May 8, 2025

Monthly Market Snapshot - May

Canadian and U.S. equities ended the month lower, but well off the worst levels seen in the days following the April 2 “Liberation Day” tariff announcement. President Trump introduced his long-anticipated “reciprocal” tariffs, which included a 10% baseline tax on imports from all countries, a 34% tariff on Chinese goods, a 25% tariff on all car imports, and a 20% tariff on EU goods. In response, the S&P 500 suffered its most severe two-day decline since March 2020, as investors raised concerns about potential growth impacts.
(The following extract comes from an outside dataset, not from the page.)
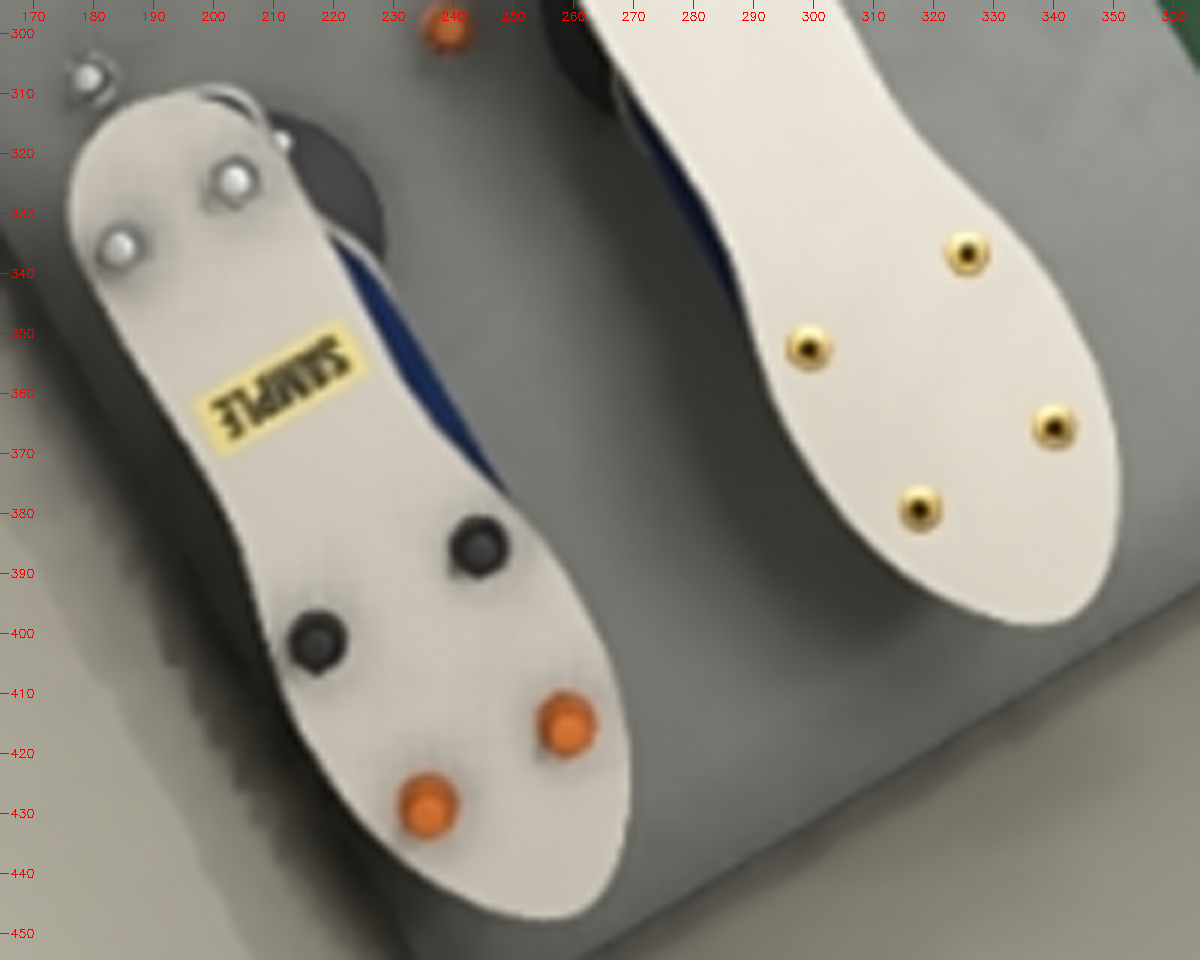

However, shortly thereafter, the president declared a 90-day suspension on the implementation of higher-level reciprocal tariffs to facilitate negotiations, resulting in the S&P 500 experiencing its most significant single-day gain since October 2008.

Canada’s benchmark index was 0.3% lower in April, as five of its underlying sectors were negative during the month. The loss was led by health care and energy, falling 7.0% and 6.3%, respectively. Consumer staples was the best-performing sector, with a 5.5% gain. Small-cap stocks, as measured by the S&P/TSX SmallCap Index, fell 2.0% for the month. The U.S. dollar depreciated 4.1% versus the loonie in April, lowering returns of foreign markets from a Canadian investor’s standpoint. Note that all returns in this paragraph are in CAD terms. U.S.-based stocks, as measured by the S&P 500 Index, fell 4.7% in April. All of the benchmark’s underlying sectors were in the red during the month, with energy leading the decline with a 17.1% loss. International stocks, as measured by the FTSE Developed ex-US Index, was flat during the month, while emerging markets were down 3.5%.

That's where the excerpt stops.